Sunday, August 28, 2016

Train to Busan (2016)

Sang-ho Yeon follows up his animated horror film SEOUL STATION with a live action companion piece called TRAIN TO BUSAN.

The film is the story of a hedge fund manager and largely absent father who really isn't there for his daughter. When the girl insists on going to see her mother in Busan on her birthday he agrees to take her by train.  As the train is pulling out of the station an unwell girl leaps aboard the train- unfortunately she's infected with whatever leaked from a bio lab and shes on the road to changing into a blood thirsty monster.  Soon the passengers are turning into fast  moving zombies and the passengers have no where to run.

Stunning film takes about fifteen minutes to set everything and everyone up before it just goes like a rocket straight on to the final fade out.  There are good guys, bad guys, acts of cowardice and some of heroics.

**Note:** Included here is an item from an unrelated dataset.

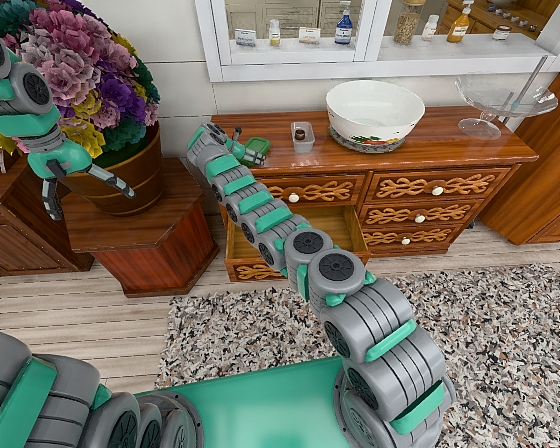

You will laugh and cry (some acts of self sacrifice are moving) and generally be on the edge of your seat.

Its one of the best zombie films in years because it doesn't explain too much and just tells us exactly what the characters know. It also moves like the wind barely giving the audience any time to breath or consider what the hell is going. The film moves along at such a good clip, and is so lacking in gore (other than a bite or two) that this is really an action film with monsters

Its a film that is so good and so gripping it's been playing in a local theater for five weeks to sold out houses. Being able to say that says a great deal because most films, especially Asian films, last only a week or two and don't sell out past the first weekend. Additionally most Asian films don't spread out past the handful of AMC run theaters they start in and TRAIN TO BUSAN has.

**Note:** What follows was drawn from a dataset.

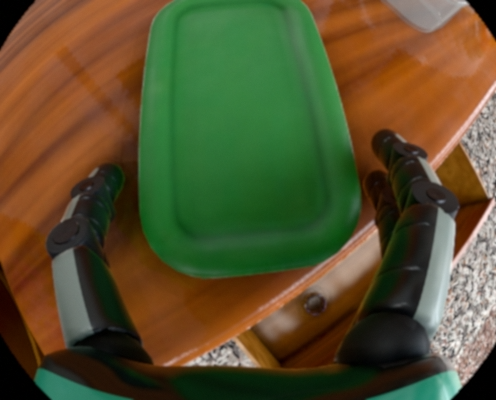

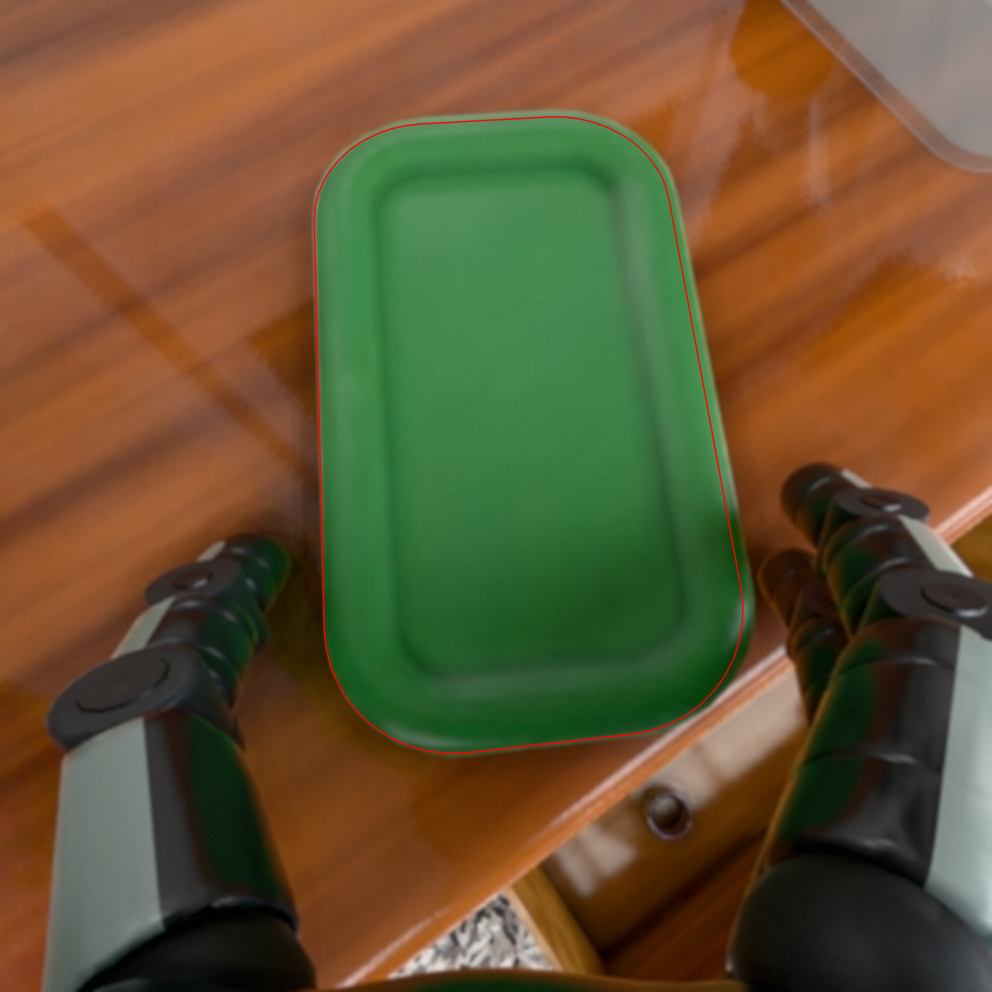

I could say that the film is similar in some ways to other zombie films, the fast movie zombies echo WORLD WAR Z's creatures and there are slight references to the Romero films, but ultimately the film is its own thing. The rules of its monsters, quick infection, the need for them to see their prey and the seeming lack of a way to kill them are all new. Yes the film echoes other films but the film is all it's own thing...

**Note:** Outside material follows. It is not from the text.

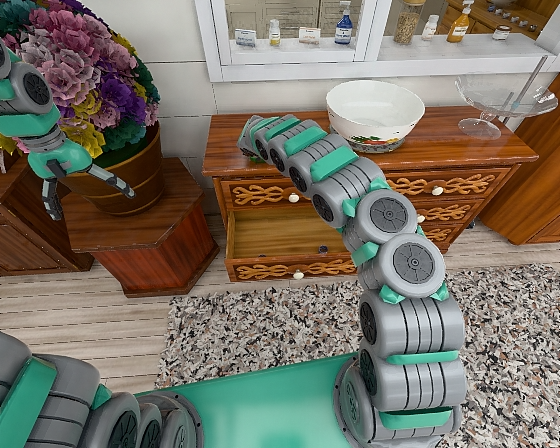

...except that the film feels like a companion piece to the director's earlier SEOUL STATION.  I can't argue that one is the sequel to the other, because other than the zombies and the train references nothing crosses over, rather they are more two stories set at the same time with  SEOUL STATION being the first night of the infestation  and TRAIN being the next day.  There are call backs to each other, with some of the zombie insanity in the train station at the start echoing the images in the first film. TRAIN makes clear why things are happening while SEOUL its never explained. Seeing the two films together, whether its the right or wrong thing to do, make both films better and I will argue that taken  together the films make one of the best films of the year.

An absolute must see for horror, action and suspense fans.